Intel Corp, the world’s largest chipmaker, is to go public with its support for a US Federal Trade Commission (FTC) lawsuit against Qualcomm Inc that accuses it of trying to maintain an illegal monopoly in the market for semiconductors used in smartphones.
Intel was to make a filing and publish its reasons for supporting the FTC case on Friday, according to company spokesman Will Moss.
Intel competes with Qualcomm in the market for chips that connect smartphones, including the iPhone, to mobile phone networks.
Qualcomm is trying to fend off a series of legal and regulatory challenges to its business practices around the world, including a suit by Apple Inc, one of its largest customers.
The chipmaker gets most of its profits from selling the rights to use patents that are essential to all modern mobile phone systems.
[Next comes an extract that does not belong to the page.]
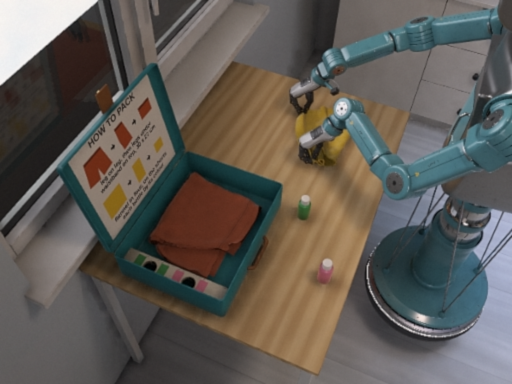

Many of the cases target the link between those license fees and its semiconductor business.
Earlier on Friday, the FTC in a filing in federal court in San Jose, California, urged a judge to reject Qualcomm’s request for dismissal of the agency’s case, saying the allegations “present a forceful antitrust case.”
A hearing is set for June 15.
“The Federal Trade Commission’s latest submission to the court does nothing to cure the fundamental flaws in its complaint against Qualcomm: No coherent theory of competitive harm and no allegations of the type of conduct that the antitrust laws are designed to address,” Qualcomm said in a statement. “The complaint therefore should be dismissed.”
Shares of Qualcomm, the world’s fourth-largest chipmaker, have slumped this year on concern that the growing legal challenges would hurt its main source of profit.
The stock has lost 15 percent this year, compared with a 15 percent gain by the benchmark Philadelphia Stock Exchange Semiconductor Index.